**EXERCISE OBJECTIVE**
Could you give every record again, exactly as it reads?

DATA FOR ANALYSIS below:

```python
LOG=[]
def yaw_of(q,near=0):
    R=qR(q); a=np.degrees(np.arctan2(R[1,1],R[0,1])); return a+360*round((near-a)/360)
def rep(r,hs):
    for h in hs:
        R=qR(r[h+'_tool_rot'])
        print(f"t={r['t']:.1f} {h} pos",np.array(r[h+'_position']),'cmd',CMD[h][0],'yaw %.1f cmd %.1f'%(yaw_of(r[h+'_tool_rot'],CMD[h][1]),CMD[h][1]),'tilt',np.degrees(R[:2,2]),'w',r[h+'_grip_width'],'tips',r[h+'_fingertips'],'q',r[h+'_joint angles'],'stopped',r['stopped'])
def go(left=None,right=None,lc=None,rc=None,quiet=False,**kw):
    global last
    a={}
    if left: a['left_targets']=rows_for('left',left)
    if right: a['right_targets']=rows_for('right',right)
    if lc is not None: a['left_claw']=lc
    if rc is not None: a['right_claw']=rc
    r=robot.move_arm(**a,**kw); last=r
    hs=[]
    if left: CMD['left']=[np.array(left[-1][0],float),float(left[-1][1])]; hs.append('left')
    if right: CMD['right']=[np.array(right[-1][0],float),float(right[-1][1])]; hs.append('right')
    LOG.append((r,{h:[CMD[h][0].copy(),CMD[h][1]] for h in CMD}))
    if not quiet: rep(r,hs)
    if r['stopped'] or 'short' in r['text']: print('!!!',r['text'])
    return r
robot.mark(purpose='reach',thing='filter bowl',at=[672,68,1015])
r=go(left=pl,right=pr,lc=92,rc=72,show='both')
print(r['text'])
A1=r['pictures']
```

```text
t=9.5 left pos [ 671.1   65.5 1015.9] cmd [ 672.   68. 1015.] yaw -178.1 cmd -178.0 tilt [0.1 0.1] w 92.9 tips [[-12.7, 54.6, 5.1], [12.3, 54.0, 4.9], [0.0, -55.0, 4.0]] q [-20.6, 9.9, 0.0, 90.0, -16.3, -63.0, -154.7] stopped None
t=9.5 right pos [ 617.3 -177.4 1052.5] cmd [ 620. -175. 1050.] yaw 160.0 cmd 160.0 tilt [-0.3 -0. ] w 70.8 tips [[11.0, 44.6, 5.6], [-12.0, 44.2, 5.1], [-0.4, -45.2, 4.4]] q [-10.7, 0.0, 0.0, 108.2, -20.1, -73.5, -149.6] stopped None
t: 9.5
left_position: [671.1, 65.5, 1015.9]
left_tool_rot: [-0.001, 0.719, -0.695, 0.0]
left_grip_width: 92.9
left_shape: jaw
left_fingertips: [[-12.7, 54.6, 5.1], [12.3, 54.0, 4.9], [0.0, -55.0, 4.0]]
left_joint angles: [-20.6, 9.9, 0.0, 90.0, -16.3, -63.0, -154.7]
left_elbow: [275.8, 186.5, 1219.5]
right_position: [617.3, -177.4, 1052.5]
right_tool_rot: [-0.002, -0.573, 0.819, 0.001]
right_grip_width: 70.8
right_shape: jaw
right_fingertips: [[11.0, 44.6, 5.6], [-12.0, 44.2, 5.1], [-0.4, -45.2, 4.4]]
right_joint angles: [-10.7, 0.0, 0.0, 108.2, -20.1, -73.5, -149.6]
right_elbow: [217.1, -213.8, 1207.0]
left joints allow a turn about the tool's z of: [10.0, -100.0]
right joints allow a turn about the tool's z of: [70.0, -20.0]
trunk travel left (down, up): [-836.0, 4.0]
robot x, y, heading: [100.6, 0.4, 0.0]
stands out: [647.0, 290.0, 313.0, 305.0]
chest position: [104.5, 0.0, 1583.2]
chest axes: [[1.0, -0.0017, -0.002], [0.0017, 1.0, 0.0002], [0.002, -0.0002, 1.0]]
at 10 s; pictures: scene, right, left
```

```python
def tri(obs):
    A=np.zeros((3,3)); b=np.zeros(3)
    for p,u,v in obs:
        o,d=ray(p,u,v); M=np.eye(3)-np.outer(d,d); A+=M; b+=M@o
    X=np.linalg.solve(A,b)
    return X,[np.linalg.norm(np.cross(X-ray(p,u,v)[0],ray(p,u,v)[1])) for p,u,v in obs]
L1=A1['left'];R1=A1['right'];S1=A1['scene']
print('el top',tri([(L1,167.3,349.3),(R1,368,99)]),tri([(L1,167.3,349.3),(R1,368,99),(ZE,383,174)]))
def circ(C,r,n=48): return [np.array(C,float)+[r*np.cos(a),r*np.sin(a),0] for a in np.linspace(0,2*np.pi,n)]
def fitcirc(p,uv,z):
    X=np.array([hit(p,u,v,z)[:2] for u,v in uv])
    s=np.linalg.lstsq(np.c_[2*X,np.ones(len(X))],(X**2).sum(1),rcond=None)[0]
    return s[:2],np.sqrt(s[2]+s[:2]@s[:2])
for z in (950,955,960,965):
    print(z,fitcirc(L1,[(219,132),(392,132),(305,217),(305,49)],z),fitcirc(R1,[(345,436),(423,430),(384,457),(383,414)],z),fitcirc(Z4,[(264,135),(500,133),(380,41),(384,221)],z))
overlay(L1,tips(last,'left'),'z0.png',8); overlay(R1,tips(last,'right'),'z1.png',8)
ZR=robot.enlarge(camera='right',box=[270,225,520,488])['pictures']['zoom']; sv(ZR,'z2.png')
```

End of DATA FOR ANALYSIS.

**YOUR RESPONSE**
```python
LOG=[]
def yaw_of(q,near=0):
    R=qR(q); a=np.degrees(np.arctan2(R[1,1],R[0,1])); return a+360*round((near-a)/360)
def rep(r,hs):
    for h in hs:
        R=qR(r[h+'_tool_rot'])
        print(f"t={r['t']:.1f} {h} pos",np.array(r[h+'_position']),'cmd',CMD[h][0],'yaw %.1f cmd %.1f'%(yaw_of(r[h+'_tool_rot'],CMD[h][1]),CMD[h][1]),'tilt',np.degrees(R[:2,2]),'w',r[h+'_grip_width'],'tips',r[h+'_fingertips'],'q',r[h+'_joint angles'],'stopped',r['stopped'])
def go(left=None,right=None,lc=None,rc=None,quiet=False,**kw):
    global last
    a={}
    if left: a['left_targets']=rows_for('left',left)
    if right: a['right_targets']=rows_for('right',right)
    if lc is not None: a['left_claw']=lc
    if rc is not None: a['right_claw']=rc
    r=robot.move_arm(**a,**kw); last=r
    hs=[]
    if left: CMD['left']=[np.array(left[-1][0],float),float(left[-1][1])]; hs.append('left')
    if right: CMD['right']=[np.array(right[-1][0],float),float(right[-1][1])]; hs.append('right')
    LOG.append((r,{h:[CMD[h][0].copy(),CMD[h][1]] for h in CMD}))
    if not quiet: rep(r,hs)
    if r['stopped'] or 'short' in r['text']: print('!!!',r['text'])
    return r
robot.mark(purpose='reach',thing='filter bowl',at=[672,68,1015])
r=go(left=pl,right=pr,lc=92,rc=72,show='both')
print(r['text'])
A1=r['pictures']
```

```text
t=9.5 left pos [ 671.1   65.5 1015.9] cmd [ 672.   68. 1015.] yaw -178.1 cmd -178.0 tilt [0.1 0.1] w 92.9 tips [[-12.7, 54.6, 5.1], [12.3, 54.0, 4.9], [0.0, -55.0, 4.0]] q [-20.6, 9.9, 0.0, 90.0, -16.3, -63.0, -154.7] stopped None
t=9.5 right pos [ 617.3 -177.4 1052.5] cmd [ 620. -175. 1050.] yaw 160.0 cmd 160.0 tilt [-0.3 -0. ] w 70.8 tips [[11.0, 44.6, 5.6], [-12.0, 44.2, 5.1], [-0.4, -45.2, 4.4]] q [-10.7, 0.0, 0.0, 108.2, -20.1, -73.5, -149.6] stopped None
t: 9.5
left_position: [671.1, 65.5, 1015.9]
left_tool_rot: [-0.001, 0.719, -0.695, 0.0]
left_grip_width: 92.9
left_shape: jaw
left_fingertips: [[-12.7, 54.6, 5.1], [12.3, 54.0, 4.9], [0.0, -55.0, 4.0]]
left_joint angles: [-20.6, 9.9, 0.0, 90.0, -16.3, -63.0, -154.7]
left_elbow: [275.8, 186.5, 1219.5]
right_position: [617.3, -177.4, 1052.5]
right_tool_rot: [-0.002, -0.573, 0.819, 0.001]
right_grip_width: 70.8
right_shape: jaw
right_fingertips: [[11.0, 44.6, 5.6], [-12.0, 44.2, 5.1], [-0.4, -45.2, 4.4]]
right_joint angles: [-10.7, 0.0, 0.0, 108.2, -20.1, -73.5, -149.6]
right_elbow: [217.1, -213.8, 1207.0]
left joints allow a turn about the tool's z of: [10.0, -100.0]
right joints allow a turn about the tool's z of: [70.0, -20.0]
trunk travel left (down, up): [-836.0, 4.0]
robot x, y, heading: [100.6, 0.4, 0.0]
stands out: [647.0, 290.0, 313.0, 305.0]
chest position: [104.5, 0.0, 1583.2]
chest axes: [[1.0, -0.0017, -0.002], [0.0017, 1.0, 0.0002], [0.002, -0.0002, 1.0]]
at 10 s; pictures: scene, right, left
```

```python
def tri(obs):
    A=np.zeros((3,3)); b=np.zeros(3)
    for p,u,v in obs:
        o,d=ray(p,u,v); M=np.eye(3)-np.outer(d,d); A+=M; b+=M@o
    X=np.linalg.solve(A,b)
    return X,[np.linalg.norm(np.cross(X-ray(p,u,v)[0],ray(p,u,v)[1])) for p,u,v in obs]
L1=A1['left'];R1=A1['right'];S1=A1['scene']
print('el top',tri([(L1,167.3,349.3),(R1,368,99)]),tri([(L1,167.3,349.3),(R1,368,99),(ZE,383,174)]))
def circ(C,r,n=48): return [np.array(C,float)+[r*np.cos(a),r*np.sin(a),0] for a in np.linspace(0,2*np.pi,n)]
def fitcirc(p,uv,z):
    X=np.array([hit(p,u,v,z)[:2] for u,v in uv])
    s=np.linalg.lstsq(np.c_[2*X,np.ones(len(X))],(X**2).sum(1),rcond=None)[0]
    return s[:2],np.sqrt(s[2]+s[:2]@s[:2])
for z in (950,955,960,965):
    print(z,fitcirc(L1,[(219,132),(392,132),(305,217),(305,49)],z),fitcirc(R1,[(345,436),(423,430),(384,457),(383,414)],z),fitcirc(Z4,[(264,135),(500,133),(380,41),(384,221)],z))
overlay(L1,tips(last,'left'),'z0.png',8); overlay(R1,tips(last,'right'),'z1.png',8)
ZR=robot.enlarge(camera='right',box=[270,225,520,488])['pictures']['zoom']; sv(ZR,'z2.png')
```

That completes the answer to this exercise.